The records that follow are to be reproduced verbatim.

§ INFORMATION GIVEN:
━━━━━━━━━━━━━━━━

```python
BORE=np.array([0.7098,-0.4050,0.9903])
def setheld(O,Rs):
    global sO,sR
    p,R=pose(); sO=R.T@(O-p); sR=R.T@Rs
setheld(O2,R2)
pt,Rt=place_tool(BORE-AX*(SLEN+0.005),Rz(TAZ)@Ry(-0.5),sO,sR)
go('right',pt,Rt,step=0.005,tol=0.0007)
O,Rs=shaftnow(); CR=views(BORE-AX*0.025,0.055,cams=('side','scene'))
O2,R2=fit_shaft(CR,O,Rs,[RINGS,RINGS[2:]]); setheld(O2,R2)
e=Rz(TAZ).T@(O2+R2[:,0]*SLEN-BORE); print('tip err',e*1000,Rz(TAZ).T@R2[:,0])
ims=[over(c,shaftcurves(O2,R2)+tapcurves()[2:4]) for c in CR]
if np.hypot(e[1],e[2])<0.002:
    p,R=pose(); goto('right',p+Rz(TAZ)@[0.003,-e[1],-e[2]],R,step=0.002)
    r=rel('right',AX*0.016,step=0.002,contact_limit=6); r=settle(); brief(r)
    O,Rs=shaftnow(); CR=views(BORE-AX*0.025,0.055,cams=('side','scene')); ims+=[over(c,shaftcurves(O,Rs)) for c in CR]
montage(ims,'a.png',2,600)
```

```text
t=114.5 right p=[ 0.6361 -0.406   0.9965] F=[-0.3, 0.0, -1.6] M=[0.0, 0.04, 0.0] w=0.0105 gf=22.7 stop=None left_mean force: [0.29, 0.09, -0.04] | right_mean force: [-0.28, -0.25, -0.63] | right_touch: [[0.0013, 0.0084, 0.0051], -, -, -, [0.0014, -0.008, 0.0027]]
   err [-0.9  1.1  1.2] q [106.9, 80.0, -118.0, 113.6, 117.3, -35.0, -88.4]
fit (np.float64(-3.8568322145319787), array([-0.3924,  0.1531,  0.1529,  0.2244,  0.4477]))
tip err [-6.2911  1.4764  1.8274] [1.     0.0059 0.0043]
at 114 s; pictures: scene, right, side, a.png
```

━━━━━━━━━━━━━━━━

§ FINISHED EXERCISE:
```python
BORE=np.array([0.7098,-0.4050,0.9903])
def setheld(O,Rs):
    global sO,sR
    p,R=pose(); sO=R.T@(O-p); sR=R.T@Rs
setheld(O2,R2)
pt,Rt=place_tool(BORE-AX*(SLEN+0.005),Rz(TAZ)@Ry(-0.5),sO,sR)
go('right',pt,Rt,step=0.005,tol=0.0007)
O,Rs=shaftnow(); CR=views(BORE-AX*0.025,0.055,cams=('side','scene'))
O2,R2=fit_shaft(CR,O,Rs,[RINGS,RINGS[2:]]); setheld(O2,R2)
e=Rz(TAZ).T@(O2+R2[:,0]*SLEN-BORE); print('tip err',e*1000,Rz(TAZ).T@R2[:,0])
ims=[over(c,shaftcurves(O2,R2)+tapcurves()[2:4]) for c in CR]
if np.hypot(e[1],e[2])<0.002:
    p,R=pose(); goto('right',p+Rz(TAZ)@[0.003,-e[1],-e[2]],R,step=0.002)
    r=rel('right',AX*0.016,step=0.002,contact_limit=6); r=settle(); brief(r)
    O,Rs=shaftnow(); CR=views(BORE-AX*0.025,0.055,cams=('side','scene')); ims+=[over(c,shaftcurves(O,Rs)) for c in CR]
montage(ims,'a.png',2,600)
```

```text
t=114.5 right p=[ 0.6361 -0.406   0.9965] F=[-0.3, 0.0, -1.6] M=[0.0, 0.04, 0.0] w=0.0105 gf=22.7 stop=None left_mean force: [0.29, 0.09, -0.04] | right_mean force: [-0.28, -0.25, -0.63] | right_touch: [[0.0013, 0.0084, 0.0051], -, -, -, [0.0014, -0.008, 0.0027]]
   err [-0.9  1.1  1.2] q [106.9, 80.0, -118.0, 113.6, 117.3, -35.0, -88.4]
fit (np.float64(-3.8568322145319787), array([-0.3924,  0.1531,  0.1529,  0.2244,  0.4477]))
tip err [-6.2911  1.4764  1.8274] [1.     0.0059 0.0043]
at 114 s; pictures: scene, right, side, a.png
```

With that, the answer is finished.